Knights GM rejects allegations of neglected schooling

MORRIS DALLA COSTA -- London Free Press

, Last Updated: 8:17 AM ET

The London Knights' handling of education for their players should be given a failing grade, a radio documentary on the CBC's The Inside Track suggests.

The half-hour weekly sports show hosted by Robin Brown runs nationally each Sunday. Yesterday, the topic was on junior hockey's education policies and it focused on the Knights.

"Today, junior hockey and education. An Inside Track investigation gives the London Knights a failing grade," Brown said.

"Teenage hockey players missing classes. Others who aren't in school at all. The league has an education policy but is it worth the paper it's written on? We'll hear from OHL commissioner David Branch."

The program focused on last year's Memorial Cup- winning Knights. It used comments by former player Corey Perry that indicated most Knights did not attend school last year.

The Inside Track: "When Corey Perry says hockey's his life, he's not kidding. In his last season of junior, Perry didn't go to school and he didn't take any correspondence courses. Perry says he wasn't alone."

Perry said: "They had 13 guys, 14 guys who did what I did. They didn't do too much, they just focused solely on hockey."

The program quoted a source close to the team about its "chronic absenteeism." Inside Track said leaked school board documents indicated absences in one semester of 25, 30 and "a whopping 37 days."

Knights general manager Mark Hunter said the CBC should have done its homework. Hunter is livid about the accusations. "They'd better be ready to show me the documents because it's not true. We didn't have anyone miss 37 days."

Hunter said circumstances last year may have caused some players to miss more school than he would have liked. It was a Memorial Cup year, several better players spent extended time in professional training camp, competing in all-star games and tournaments and participating in tryout camps, he said.

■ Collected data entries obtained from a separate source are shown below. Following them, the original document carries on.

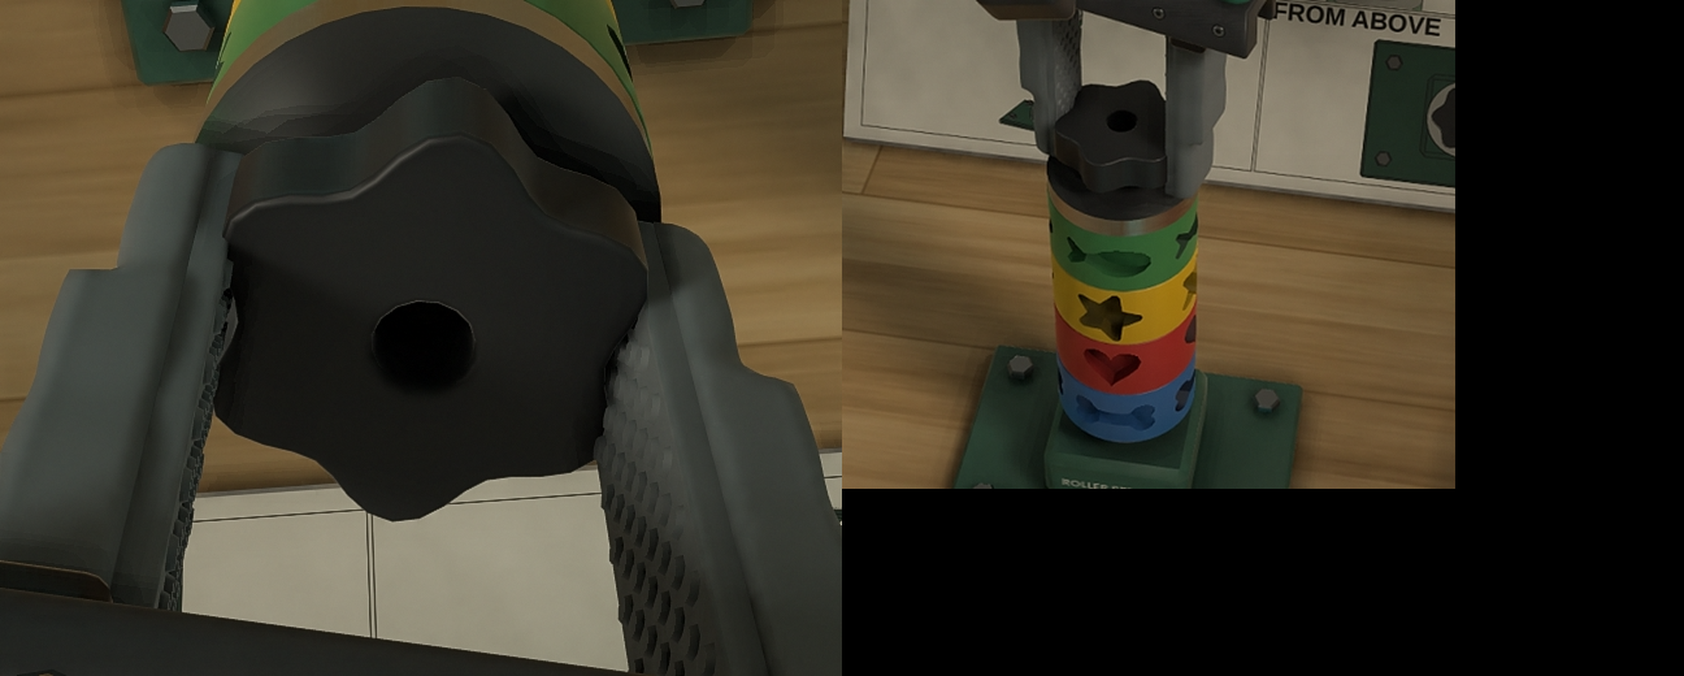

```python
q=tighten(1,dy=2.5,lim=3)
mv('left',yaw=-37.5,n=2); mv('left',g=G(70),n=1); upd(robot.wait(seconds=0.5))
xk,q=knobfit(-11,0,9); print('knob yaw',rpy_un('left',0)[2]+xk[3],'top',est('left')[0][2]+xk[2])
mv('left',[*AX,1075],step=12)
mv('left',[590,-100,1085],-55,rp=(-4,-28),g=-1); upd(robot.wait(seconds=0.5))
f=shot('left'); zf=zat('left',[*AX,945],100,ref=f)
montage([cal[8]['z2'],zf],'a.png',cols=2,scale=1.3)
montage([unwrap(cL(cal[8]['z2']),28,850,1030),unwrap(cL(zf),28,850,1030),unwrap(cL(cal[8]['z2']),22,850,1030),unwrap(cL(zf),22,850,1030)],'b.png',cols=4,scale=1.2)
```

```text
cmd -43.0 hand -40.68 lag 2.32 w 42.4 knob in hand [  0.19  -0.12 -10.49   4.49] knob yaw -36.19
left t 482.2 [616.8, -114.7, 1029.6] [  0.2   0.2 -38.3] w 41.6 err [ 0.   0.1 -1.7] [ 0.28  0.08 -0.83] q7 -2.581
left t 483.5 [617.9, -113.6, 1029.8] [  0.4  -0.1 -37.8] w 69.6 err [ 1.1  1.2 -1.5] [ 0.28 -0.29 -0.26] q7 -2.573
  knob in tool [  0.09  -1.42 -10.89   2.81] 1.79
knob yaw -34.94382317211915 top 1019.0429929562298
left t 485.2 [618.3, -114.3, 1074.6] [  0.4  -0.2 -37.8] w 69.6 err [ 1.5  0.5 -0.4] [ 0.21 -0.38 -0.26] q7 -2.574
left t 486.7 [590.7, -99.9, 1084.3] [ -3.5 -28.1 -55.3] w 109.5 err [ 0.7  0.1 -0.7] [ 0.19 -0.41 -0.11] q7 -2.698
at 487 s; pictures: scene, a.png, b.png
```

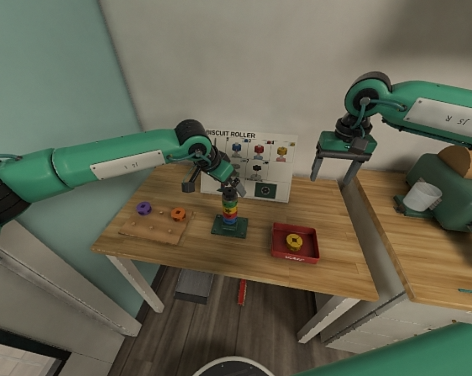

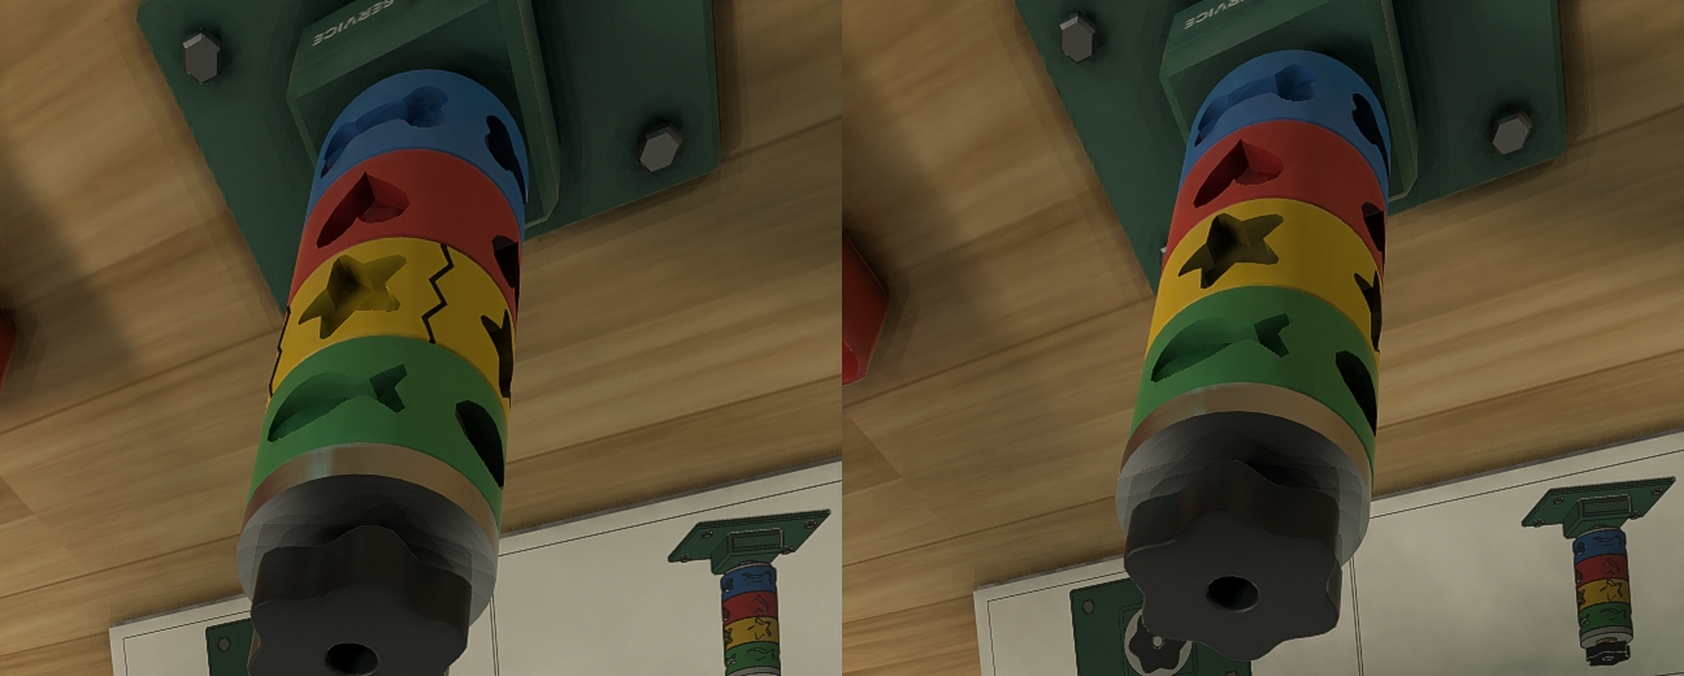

But the major line of defence from the Knights and the OHL is that last year's team was an older team with many players already out of high school.

"The bottom line, they all graduated with their Grade 12 diploma," he said. "We want them to go to school after that but you can't force kids to go to university or college."

Hunter said there were only eight players who did not attend school last year, not the 13 or 14 Perry told the CBC.

Rob Waugh, education consultant for the Knights and teacher at Saunders secondary school, said the players are monitored with reports to the league and team.

Waugh said this year 10 players are at Saunders, two at St. Thomas Aquinas, three at Western and six more will enrol at King's University College in January.

Hunter said if players miss school they sit out. It's happened once in five years and one of the current Knights has been warned if he continues to miss classes he'll miss games.

Donna Rawbone is education consultant for the Guelph Storm. She said on the radio show she's "shocked" by the information obtained by Inside Track. She said she has examined the leaked documents.

"A student can't be successful when he misses 37 classes unless they are getting a tutor on the side," said Rawbone, who is also a high school teacher. "If we had a student who wasn't an athlete and they missed 30 days, they would be seriously looked at and asked to drop the course."

Trevor Whiffen, the Knights governor, was upset with Rawbone.

"Maybe she should focus on her own team's problems," Whiffen said. "She says she's shocked. I'm shocked she would comment on leaked confidential documents."

The OHL policy says all players should attend some form of school.

On the show, Branch was asked if he was concerned about the Knights' high level of absenteeism.

"All we've got from London is from the principal of the school commending and supporting the work and efforts of the players in the school. We never had any confidential reports leaked to us to suggest otherwise," Branch said.